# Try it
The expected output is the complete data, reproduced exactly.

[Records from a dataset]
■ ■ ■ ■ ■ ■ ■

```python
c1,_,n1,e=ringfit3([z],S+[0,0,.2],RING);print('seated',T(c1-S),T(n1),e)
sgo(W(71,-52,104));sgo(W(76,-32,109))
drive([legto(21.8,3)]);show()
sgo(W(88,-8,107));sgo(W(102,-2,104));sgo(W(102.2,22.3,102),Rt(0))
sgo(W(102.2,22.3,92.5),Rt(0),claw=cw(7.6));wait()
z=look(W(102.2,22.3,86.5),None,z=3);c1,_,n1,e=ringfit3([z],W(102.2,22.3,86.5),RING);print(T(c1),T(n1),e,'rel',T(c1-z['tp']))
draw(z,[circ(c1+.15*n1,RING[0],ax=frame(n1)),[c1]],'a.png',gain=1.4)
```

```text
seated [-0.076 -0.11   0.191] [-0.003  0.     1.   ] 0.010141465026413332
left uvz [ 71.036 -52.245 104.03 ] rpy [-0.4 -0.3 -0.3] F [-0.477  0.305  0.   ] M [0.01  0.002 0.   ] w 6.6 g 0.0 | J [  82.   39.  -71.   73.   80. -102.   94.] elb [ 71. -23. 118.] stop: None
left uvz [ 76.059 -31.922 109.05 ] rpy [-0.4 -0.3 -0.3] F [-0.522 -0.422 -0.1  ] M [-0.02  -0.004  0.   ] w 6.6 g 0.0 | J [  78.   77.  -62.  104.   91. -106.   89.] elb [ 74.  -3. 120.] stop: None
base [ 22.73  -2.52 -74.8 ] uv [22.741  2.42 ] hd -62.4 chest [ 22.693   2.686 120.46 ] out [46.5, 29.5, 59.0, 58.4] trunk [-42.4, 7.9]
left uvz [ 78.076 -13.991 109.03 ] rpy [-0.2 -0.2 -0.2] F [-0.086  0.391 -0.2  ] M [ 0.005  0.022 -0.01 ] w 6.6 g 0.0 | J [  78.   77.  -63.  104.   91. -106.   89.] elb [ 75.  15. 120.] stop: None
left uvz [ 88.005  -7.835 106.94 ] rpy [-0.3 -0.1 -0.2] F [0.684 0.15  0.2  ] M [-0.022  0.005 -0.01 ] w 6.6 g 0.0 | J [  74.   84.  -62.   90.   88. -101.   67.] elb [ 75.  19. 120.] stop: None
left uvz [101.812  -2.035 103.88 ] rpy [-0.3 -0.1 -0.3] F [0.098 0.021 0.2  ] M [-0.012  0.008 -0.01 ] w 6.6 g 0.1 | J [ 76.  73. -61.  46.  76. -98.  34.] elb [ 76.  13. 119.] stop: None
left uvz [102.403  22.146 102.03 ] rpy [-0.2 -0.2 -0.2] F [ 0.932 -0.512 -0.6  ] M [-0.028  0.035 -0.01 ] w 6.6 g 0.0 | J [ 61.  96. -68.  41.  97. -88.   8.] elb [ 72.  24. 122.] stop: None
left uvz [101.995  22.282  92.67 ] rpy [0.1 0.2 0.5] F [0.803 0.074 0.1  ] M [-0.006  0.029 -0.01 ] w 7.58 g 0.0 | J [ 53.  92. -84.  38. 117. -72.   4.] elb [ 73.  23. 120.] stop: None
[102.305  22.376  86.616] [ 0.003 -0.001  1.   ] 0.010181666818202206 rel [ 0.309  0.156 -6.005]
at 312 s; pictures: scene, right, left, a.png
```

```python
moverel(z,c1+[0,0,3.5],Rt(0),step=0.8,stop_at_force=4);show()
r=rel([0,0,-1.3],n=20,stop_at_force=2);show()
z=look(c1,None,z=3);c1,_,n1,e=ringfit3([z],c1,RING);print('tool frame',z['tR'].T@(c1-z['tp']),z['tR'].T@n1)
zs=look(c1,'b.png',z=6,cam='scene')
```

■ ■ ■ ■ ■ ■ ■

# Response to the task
```python
c1,_,n1,e=ringfit3([z],S+[0,0,.2],RING);print('seated',T(c1-S),T(n1),e)
sgo(W(71,-52,104));sgo(W(76,-32,109))
drive([legto(21.8,3)]);show()
sgo(W(88,-8,107));sgo(W(102,-2,104));sgo(W(102.2,22.3,102),Rt(0))
sgo(W(102.2,22.3,92.5),Rt(0),claw=cw(7.6));wait()
z=look(W(102.2,22.3,86.5),None,z=3);c1,_,n1,e=ringfit3([z],W(102.2,22.3,86.5),RING);print(T(c1),T(n1),e,'rel',T(c1-z['tp']))
draw(z,[circ(c1+.15*n1,RING[0],ax=frame(n1)),[c1]],'a.png',gain=1.4)
```

```text
seated [-0.076 -0.11   0.191] [-0.003  0.     1.   ] 0.010141465026413332
left uvz [ 71.036 -52.245 104.03 ] rpy [-0.4 -0.3 -0.3] F [-0.477  0.305  0.   ] M [0.01  0.002 0.   ] w 6.6 g 0.0 | J [  82.   39.  -71.   73.   80. -102.   94.] elb [ 71. -23. 118.] stop: None
left uvz [ 76.059 -31.922 109.05 ] rpy [-0.4 -0.3 -0.3] F [-0.522 -0.422 -0.1  ] M [-0.02  -0.004  0.   ] w 6.6 g 0.0 | J [  78.   77.  -62.  104.   91. -106.   89.] elb [ 74.  -3. 120.] stop: None
base [ 22.73  -2.52 -74.8 ] uv [22.741  2.42 ] hd -62.4 chest [ 22.693   2.686 120.46 ] out [46.5, 29.5, 59.0, 58.4] trunk [-42.4, 7.9]
left uvz [ 78.076 -13.991 109.03 ] rpy [-0.2 -0.2 -0.2] F [-0.086  0.391 -0.2  ] M [ 0.005  0.022 -0.01 ] w 6.6 g 0.0 | J [  78.   77.  -63.  104.   91. -106.   89.] elb [ 75.  15. 120.] stop: None
left uvz [ 88.005  -7.835 106.94 ] rpy [-0.3 -0.1 -0.2] F [0.684 0.15  0.2  ] M [-0.022  0.005 -0.01 ] w 6.6 g 0.0 | J [  74.   84.  -62.   90.   88. -101.   67.] elb [ 75.  19. 120.] stop: None
left uvz [101.812  -2.035 103.88 ] rpy [-0.3 -0.1 -0.3] F [0.098 0.021 0.2  ] M [-0.012  0.008 -0.01 ] w 6.6 g 0.1 | J [ 76.  73. -61.  46.  76. -98.  34.] elb [ 76.  13. 119.] stop: None
left uvz [102.403  22.146 102.03 ] rpy [-0.2 -0.2 -0.2] F [ 0.932 -0.512 -0.6  ] M [-0.028  0.035 -0.01 ] w 6.6 g 0.0 | J [ 61.  96. -68.  41.  97. -88.   8.] elb [ 72.  24. 122.] stop: None
left uvz [101.995  22.282  92.67 ] rpy [0.1 0.2 0.5] F [0.803 0.074 0.1  ] M [-0.006  0.029 -0.01 ] w 7.58 g 0.0 | J [ 53.  92. -84.  38. 117. -72.   4.] elb [ 73.  23. 120.] stop: None
[102.305  22.376  86.616] [ 0.003 -0.001  1.   ] 0.010181666818202206 rel [ 0.309  0.156 -6.005]
at 312 s; pictures: scene, right, left, a.png
```

```python
moverel(z,c1+[0,0,3.5],Rt(0),step=0.8,stop_at_force=4);show()
r=rel([0,0,-1.3],n=20,stop_at_force=2);show()
z=look(c1,None,z=3);c1,_,n1,e=ringfit3([z],c1,RING);print('tool frame',z['tR'].T@(c1-z['tp']),z['tR'].T@n1)
zs=look(c1,'b.png',z=6,cam='scene')
```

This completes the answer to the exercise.